What Galloway has never noted - to our knowledge, anyway - is the effect that Amazon's announcements have on the leveraged loan and bond markets. Remember that Sycamore Partners' purchase of Staples from earlier this year? You know...that measly $6.9b leveraged buyout? Yeah, well, that buyout was financed on the back of $1b of 8.5% unsecured notes (issued at par) and a $2.9b term loan.Ah...leverage. Anyway, investors who expected that the value of that paper would remain at par for longer than, say, 2 months, received an unpleasant surprise this week when Amazon announced its "Business Prime Shipping" segment. According to LCD News, the term loan and the notes traded down "sharply" on the news - each dropping several points. Looks like the "Amazon Effect" is biting investors in a variety of asset classes.

One last point: this is awesome. Maybe the future of malls really is inversely correlated to the future of (livable) warehouses. 

*Nevermind that Amazon's operating income declined 40% due to a 35% rise in operating expenses. Why, you ask, are operating expenses up? How else could Amazon be poised to have half of e-commerce sales this year?
 

Brief (and Limited) Reality Check

There's a lot of bluster in the restructuring community about Amazon, e-commerce and the death of brick-and-mortar retail. It's hard not to be sanguine about the future of retail when the bankruptcy roll is littered with names like General Wireless Operations, hhgregg Inc., Gander Mountain Co., Gordmans Stores Inc., and Vanity Shop of Grand Forks Inc. - and those are just the filings that have occurred in March.

In the interest of completeness, though, there is SOME nuance here and that nuance largely depends on socioeconomic and geographic considerations.

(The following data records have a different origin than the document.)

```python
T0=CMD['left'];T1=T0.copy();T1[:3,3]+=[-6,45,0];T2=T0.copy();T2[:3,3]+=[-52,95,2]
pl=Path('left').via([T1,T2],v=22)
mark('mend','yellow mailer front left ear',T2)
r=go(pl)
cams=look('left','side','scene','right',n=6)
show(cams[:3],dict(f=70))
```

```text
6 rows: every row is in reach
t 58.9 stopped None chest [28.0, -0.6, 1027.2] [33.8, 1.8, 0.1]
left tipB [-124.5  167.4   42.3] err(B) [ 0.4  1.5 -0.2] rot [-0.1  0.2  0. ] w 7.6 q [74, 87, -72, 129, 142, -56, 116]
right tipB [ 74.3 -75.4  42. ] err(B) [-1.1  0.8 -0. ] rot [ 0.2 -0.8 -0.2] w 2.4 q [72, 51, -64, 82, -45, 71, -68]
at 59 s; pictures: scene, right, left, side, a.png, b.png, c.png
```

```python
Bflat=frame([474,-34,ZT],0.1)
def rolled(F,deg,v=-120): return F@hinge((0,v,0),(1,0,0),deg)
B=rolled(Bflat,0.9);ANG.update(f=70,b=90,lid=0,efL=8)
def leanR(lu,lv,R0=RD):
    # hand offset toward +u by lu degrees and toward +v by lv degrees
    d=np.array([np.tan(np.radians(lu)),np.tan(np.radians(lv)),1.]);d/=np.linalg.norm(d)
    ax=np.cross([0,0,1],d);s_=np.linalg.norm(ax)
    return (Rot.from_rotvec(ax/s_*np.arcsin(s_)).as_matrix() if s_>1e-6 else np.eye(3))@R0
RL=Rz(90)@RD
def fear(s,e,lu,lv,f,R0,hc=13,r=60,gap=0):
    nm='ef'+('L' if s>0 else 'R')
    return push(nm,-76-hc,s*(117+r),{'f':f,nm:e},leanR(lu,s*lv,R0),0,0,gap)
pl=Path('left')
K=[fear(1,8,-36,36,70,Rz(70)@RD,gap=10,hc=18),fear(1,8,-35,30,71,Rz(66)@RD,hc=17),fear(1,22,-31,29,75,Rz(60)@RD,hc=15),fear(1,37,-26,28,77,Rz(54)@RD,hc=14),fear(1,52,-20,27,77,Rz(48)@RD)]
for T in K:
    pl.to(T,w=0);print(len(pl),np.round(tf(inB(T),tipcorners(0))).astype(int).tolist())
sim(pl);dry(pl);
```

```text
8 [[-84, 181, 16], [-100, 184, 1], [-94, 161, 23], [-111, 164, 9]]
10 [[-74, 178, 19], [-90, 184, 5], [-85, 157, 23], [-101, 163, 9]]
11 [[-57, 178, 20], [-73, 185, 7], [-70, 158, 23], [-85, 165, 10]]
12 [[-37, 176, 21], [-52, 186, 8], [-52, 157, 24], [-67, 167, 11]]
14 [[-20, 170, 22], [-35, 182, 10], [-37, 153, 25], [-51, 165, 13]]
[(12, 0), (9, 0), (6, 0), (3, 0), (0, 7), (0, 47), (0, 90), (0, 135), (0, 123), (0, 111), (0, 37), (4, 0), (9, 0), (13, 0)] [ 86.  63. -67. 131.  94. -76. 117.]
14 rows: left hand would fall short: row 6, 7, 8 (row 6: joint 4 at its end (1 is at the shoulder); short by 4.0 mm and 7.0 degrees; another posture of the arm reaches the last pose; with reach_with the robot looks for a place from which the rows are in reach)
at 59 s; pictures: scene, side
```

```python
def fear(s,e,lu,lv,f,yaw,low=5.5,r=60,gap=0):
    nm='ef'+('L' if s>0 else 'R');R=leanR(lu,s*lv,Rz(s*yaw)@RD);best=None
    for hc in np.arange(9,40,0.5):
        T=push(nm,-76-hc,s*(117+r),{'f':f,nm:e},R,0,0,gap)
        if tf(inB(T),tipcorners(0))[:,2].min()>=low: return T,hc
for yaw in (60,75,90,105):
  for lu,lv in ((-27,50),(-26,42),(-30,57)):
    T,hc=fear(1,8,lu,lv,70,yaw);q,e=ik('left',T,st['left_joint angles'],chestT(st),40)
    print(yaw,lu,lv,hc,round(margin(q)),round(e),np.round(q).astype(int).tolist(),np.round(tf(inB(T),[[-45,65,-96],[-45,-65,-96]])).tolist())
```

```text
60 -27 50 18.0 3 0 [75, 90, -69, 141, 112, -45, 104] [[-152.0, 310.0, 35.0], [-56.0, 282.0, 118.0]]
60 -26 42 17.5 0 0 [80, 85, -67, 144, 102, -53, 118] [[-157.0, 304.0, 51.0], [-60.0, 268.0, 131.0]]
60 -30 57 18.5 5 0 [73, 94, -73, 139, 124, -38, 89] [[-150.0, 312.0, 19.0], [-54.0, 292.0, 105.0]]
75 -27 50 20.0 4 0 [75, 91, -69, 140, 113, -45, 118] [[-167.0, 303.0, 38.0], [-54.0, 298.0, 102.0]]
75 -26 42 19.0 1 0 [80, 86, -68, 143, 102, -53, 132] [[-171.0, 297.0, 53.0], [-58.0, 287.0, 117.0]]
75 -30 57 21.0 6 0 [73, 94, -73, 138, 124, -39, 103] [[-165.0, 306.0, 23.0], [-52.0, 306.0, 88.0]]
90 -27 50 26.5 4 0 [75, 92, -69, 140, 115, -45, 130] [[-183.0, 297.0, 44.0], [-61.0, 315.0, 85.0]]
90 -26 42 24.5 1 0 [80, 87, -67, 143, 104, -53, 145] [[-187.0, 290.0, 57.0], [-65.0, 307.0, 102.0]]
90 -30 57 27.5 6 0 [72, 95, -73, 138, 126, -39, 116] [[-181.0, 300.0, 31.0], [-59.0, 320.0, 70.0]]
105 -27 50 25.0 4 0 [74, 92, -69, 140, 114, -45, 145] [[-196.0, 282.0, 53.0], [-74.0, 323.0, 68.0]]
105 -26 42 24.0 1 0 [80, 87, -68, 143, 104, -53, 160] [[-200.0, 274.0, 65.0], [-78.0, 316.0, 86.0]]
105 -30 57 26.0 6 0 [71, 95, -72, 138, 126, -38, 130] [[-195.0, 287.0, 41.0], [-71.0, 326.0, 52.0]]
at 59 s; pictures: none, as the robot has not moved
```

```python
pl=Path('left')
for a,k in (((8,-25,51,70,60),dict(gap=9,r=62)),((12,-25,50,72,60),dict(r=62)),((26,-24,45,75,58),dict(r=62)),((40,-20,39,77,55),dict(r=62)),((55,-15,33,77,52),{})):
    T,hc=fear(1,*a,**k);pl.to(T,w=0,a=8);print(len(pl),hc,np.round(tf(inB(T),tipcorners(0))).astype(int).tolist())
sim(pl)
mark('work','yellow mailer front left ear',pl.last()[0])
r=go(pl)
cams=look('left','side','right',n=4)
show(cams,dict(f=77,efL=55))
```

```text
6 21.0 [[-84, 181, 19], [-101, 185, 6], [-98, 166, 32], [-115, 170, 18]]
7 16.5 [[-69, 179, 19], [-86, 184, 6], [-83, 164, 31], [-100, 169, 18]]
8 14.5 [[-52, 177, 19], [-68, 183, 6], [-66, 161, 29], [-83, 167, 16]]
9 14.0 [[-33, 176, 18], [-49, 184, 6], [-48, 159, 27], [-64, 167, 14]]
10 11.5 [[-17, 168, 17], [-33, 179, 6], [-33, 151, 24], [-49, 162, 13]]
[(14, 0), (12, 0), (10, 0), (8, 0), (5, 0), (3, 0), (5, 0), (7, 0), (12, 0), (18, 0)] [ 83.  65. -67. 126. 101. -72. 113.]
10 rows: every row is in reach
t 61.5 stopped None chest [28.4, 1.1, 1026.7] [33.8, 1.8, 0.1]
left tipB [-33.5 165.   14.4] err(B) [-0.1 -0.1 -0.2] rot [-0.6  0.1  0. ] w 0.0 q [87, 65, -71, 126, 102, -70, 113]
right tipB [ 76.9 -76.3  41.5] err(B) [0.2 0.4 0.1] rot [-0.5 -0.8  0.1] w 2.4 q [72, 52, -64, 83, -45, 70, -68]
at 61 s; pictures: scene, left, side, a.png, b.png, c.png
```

This Washington Post story features interesting data about the adoption of e-commerce and while it has grown in nearly every state, there are some states that have been very slow to adopt it, e.g., Idaho, South Dakota, Colorado, Arkansas and Arizona. The macro trend remains the obvious, of course, but we thought this was worth noting. Sometimes it's erroneous to paint with too broad a brush.

A Look Forward

Right before the holidays, Benedict Evans of the venture capital firm Andreesen Horowitz released a fascinating presentation called "Mobile is Eating the World." It's a long presentation - roughly 31 minutes - but well worth reviewing if you have the time. We here at PETITION think there are a lot of nuggets within it relevant to the restructuring industry. After all, technological advancement and disruption help create the industry's client pipeline. Here is a brief summary with some editorial mixed in:

Overview

  • We are halfway to connecting everybody. There are 5.5 billion people over 14 years old, close to 5 billion people with mobile phones, and about 2.5 billion smartphones. The latter number is quickly headed to 5 billion.
  • Mobile has accelerated past the PC, which is now flat-lining at around 1.5 billion units.
  • Each new technology follows an S-curve (creation-to-deployment) and is then passed by a new technology. Mobile is transitioning now from creation to deployment. 
  • With this transition comes a new kind of scale. Google, Apple, Facebook and Amazon ("GAFA") have 3x the scale ($450b annual revenue) that Microsoft and Intel had in their heyday ($150b annual revenue). Microsoft saw 14x growth when it was dominating tech in the 90s and subject to mass regulatory scrutiny; GAFA's growth is 10x that now. 
  • In 1995, Microsoft was not even the biggest company on the stock exchange. Now Microsoft and GAFA are the top five companies on the exchange. 
  • This size drives more capex: $1b of capex in 2000 vs. $30b of capex in 2015. Tech has so much more scale now: GAFA are giants of the ENTIRE economy, not just tech. 
  • Which has implications: Apple is the 10th largest retailer in the world with $53b in revenue across e-commerce and 500 stores. Netflix has the fourth largest entertainment production budget in the world. Amazon has the sixth - even though its content is just a feature to drive its core product: Prime. These "tech" companies, therefore, are fundamentally impinging upon other industries. Another example: Google, Amazon and Apple are now making custom chips for their own products rather than sourcing externally from the likes of Intel. 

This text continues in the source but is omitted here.